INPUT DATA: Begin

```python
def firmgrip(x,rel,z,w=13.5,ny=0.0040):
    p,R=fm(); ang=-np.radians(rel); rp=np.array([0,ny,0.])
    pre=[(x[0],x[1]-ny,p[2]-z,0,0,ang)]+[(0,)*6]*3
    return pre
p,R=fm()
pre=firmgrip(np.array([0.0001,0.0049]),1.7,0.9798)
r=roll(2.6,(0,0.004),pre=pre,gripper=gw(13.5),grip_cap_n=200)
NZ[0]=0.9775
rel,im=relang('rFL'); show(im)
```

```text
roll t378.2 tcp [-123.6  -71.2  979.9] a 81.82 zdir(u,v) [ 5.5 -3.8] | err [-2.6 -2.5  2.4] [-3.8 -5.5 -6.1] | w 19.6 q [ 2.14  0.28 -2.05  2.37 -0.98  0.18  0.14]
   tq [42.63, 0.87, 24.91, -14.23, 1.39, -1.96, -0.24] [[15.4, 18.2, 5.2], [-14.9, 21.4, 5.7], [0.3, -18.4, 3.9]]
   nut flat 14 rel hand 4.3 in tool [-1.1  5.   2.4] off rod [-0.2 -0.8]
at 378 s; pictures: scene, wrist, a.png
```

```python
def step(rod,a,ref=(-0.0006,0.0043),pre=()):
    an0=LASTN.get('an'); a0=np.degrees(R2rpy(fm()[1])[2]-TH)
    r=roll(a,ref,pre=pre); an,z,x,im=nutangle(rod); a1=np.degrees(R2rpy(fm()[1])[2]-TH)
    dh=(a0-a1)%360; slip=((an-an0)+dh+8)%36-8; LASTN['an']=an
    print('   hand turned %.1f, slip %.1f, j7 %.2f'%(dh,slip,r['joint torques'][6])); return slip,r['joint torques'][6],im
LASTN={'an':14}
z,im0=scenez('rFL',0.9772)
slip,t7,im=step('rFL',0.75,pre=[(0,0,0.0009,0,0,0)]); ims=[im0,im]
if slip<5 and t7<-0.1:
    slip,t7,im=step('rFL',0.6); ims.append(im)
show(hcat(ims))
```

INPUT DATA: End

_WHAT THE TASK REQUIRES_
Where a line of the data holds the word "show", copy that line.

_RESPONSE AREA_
rel,im=relang('rFL'); show(im)
show(hcat(ims))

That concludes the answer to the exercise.